You can regulate the rotation of the shaft of a low-power electric motor by connecting a power resistor in series with no. However, this option has very low efficiency and the inability to smoothly change speed. To avoid such a nuisance, you should consider several regulator circuits that are used most often.

As you know, PWM has a constant pulse amplitude. In addition, the amplitude is identical to the supply voltage. Consequently, the electric motor will not stop even when running at low speeds.

The second option is similar to the first. The only difference is that an operational amplifier is used as the master oscillator. This component has a frequency of 500 Hz and produces triangular-shaped pulses. Adjustment is also carried out using a variable resistor.

How to make it yourself?

There are various options for adjustment schemes. Let us present one of them in more detail.

Here is how it works:

Initially, this device was developed to adjust the commutator motor in electric vehicles. We were talking about one where the supply voltage is 24 V, but this design is also applicable to other engines.

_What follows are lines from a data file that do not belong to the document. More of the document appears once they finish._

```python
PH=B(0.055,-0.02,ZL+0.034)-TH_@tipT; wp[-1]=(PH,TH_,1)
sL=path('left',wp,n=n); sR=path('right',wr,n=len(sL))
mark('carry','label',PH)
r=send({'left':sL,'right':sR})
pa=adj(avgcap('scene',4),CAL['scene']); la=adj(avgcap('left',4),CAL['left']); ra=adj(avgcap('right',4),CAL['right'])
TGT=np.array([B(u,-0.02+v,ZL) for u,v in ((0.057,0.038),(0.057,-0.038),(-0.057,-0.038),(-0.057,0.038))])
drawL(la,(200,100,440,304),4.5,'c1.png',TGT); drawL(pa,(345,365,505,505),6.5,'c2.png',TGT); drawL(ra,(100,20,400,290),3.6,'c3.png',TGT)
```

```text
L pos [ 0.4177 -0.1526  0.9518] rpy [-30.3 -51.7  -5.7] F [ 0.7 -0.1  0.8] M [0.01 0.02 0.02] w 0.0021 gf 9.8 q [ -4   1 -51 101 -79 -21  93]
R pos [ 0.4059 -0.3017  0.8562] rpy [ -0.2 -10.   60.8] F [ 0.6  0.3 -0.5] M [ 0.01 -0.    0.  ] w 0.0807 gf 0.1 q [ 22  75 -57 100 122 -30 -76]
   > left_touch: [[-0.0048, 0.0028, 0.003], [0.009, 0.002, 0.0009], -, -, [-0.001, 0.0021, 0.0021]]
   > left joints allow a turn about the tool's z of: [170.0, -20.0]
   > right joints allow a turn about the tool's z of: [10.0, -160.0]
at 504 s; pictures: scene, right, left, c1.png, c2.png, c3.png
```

The weak point of the circuit, which was identified during testing of its operation, is its poor suitability at very high current values. This is due to some slowdown in the operation of the transistor elements of the circuit.

It is recommended that the current be no more than 70 A. There is no current or temperature protection in this circuit, so it is recommended to build in an ammeter and monitor the current visually. The switching frequency will be 5 kHz, it is determined by capacitor C2 with a capacity of 20 nf.

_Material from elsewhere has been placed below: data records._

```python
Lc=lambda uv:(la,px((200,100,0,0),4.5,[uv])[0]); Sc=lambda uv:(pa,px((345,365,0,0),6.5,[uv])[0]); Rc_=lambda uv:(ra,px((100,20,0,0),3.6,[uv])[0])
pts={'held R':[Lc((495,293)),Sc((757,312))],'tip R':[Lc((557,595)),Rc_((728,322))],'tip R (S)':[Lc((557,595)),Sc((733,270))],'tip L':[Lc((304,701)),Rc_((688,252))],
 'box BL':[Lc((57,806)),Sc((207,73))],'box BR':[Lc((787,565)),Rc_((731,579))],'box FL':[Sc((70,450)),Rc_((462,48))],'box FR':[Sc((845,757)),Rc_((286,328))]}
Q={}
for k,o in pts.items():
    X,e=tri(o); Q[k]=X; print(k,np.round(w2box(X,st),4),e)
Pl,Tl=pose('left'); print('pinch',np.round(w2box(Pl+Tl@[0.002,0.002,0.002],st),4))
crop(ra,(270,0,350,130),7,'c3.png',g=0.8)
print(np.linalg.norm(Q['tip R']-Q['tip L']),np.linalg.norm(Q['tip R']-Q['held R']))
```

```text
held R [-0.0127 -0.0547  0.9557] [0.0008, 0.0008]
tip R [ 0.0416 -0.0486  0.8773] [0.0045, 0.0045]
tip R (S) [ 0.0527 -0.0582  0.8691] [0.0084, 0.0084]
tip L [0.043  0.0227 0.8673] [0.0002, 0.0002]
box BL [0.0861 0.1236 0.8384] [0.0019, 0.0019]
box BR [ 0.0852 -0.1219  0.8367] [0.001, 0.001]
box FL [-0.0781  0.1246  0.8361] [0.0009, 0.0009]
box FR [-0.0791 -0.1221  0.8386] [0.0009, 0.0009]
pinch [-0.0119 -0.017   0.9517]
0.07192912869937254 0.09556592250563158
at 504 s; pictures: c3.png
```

As the current changes, this frequency can change between 3 kHz and 5 kHz. Variable resistor R2 is used to regulate the current. When using an electric motor at home, it is recommended to use a standard type regulator.

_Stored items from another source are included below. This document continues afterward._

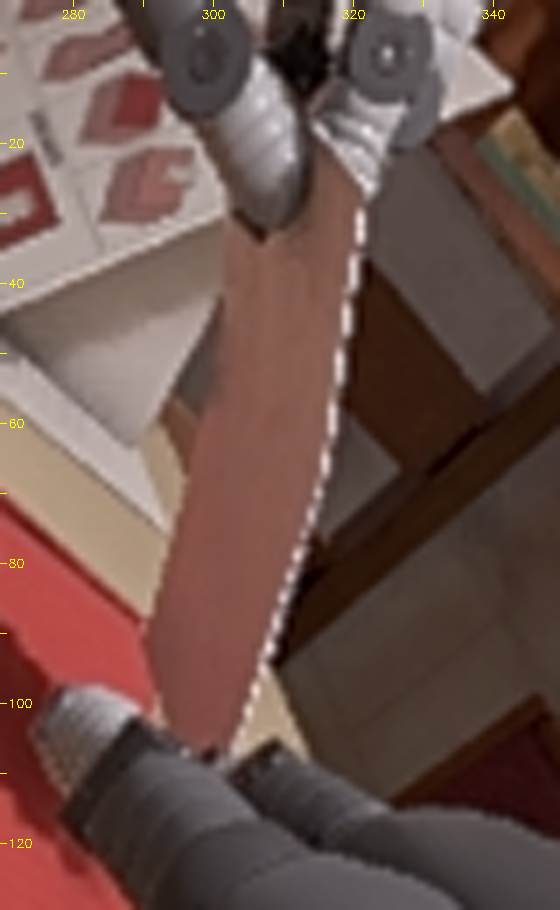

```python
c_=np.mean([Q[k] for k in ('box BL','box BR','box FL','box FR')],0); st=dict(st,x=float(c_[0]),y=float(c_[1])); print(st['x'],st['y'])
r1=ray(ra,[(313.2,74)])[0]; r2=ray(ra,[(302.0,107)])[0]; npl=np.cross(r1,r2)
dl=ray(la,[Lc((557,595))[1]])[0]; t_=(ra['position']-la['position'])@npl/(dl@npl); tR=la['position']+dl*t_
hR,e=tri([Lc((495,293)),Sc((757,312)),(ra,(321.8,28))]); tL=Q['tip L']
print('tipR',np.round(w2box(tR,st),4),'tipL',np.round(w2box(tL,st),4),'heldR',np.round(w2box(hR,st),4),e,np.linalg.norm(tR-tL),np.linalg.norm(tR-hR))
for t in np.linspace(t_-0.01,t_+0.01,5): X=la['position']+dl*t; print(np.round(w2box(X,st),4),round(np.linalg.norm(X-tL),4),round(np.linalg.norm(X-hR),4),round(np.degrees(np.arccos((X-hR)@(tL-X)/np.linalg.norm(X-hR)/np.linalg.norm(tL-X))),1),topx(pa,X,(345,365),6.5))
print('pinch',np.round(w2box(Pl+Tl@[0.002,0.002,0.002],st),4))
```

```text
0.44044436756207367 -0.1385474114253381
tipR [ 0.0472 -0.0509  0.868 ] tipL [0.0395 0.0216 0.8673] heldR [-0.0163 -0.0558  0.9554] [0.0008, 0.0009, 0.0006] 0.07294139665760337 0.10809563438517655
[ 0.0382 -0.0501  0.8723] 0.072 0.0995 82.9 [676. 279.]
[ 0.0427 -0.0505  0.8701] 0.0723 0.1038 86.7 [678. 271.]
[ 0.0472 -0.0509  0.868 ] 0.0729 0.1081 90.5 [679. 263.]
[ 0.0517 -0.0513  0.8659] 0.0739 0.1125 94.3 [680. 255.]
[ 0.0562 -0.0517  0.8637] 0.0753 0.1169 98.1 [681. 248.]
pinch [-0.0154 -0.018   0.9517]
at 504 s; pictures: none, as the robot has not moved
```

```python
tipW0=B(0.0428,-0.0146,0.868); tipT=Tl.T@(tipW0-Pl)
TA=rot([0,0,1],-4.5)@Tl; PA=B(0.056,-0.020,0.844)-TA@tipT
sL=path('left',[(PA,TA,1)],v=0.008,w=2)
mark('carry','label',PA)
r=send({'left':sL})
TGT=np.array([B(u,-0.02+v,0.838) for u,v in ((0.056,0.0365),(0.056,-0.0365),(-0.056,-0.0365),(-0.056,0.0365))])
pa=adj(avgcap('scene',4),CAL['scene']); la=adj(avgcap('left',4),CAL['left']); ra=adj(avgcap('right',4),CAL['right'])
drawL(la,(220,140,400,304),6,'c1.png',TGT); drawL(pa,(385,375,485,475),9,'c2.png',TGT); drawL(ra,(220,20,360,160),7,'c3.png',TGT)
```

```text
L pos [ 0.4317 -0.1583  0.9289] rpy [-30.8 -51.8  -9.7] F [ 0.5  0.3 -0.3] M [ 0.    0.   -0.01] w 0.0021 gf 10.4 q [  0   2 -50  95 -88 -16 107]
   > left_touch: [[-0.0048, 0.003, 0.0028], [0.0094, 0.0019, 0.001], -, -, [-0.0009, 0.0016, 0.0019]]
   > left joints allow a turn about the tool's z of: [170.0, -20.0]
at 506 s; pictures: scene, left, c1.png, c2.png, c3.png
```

At the same time, it is recommended to select the value of R1 in such a way as to correctly configure the operation of the regulator. From the output of the microcircuit, the control pulse goes to a push-pull amplifier using transistors KT815 and KT816, and then goes to the transistors.

The printed circuit board has a size of 50 by 50 mm and is made of single-sided fiberglass:

This diagram additionally shows 2 45 ohm resistors. This is done for the possible connection of a regular computer fan to cool the device. When using an electric motor as a load, it is necessary to block the circuit with a blocking (damper) diode, which in its characteristics corresponds to twice the load current and twice the supply voltage.

How to connect to the load

The PWM signal generator should not be connected directly to the load, because it is low-current and will most likely burn everything out immediately. In order to control the load, you need a switch on a mosfet transistor. We take an N-channel mosfet transistor IRF3205 and assemble everything according to the diagram:

Arduino PWM on IRF3205

Resistor R1 is needed to protect the Arduino pin from burnout, and resistor R2 is needed to ensure that the transistor is completely closed when the Arduino does not provide an output signal.

As you can see, nothing complicated. Four elements and the PWM controller is ready. He can already control a single-color LED strip or some kind of motor.

If you need a three-color ribbon or more ribbons (we make multi-channel PWM), simply add keys to pins D3, D5, D6, D9, D10, D11 ( only PWM works on them ). In total, Arduino is capable of controlling the power of 6 devices simultaneously.

The IRF3205 is capable of withstanding currents of up to 70 Amps at voltages of up to 55 Volts; such characteristics are quite sufficient to solve most household problems.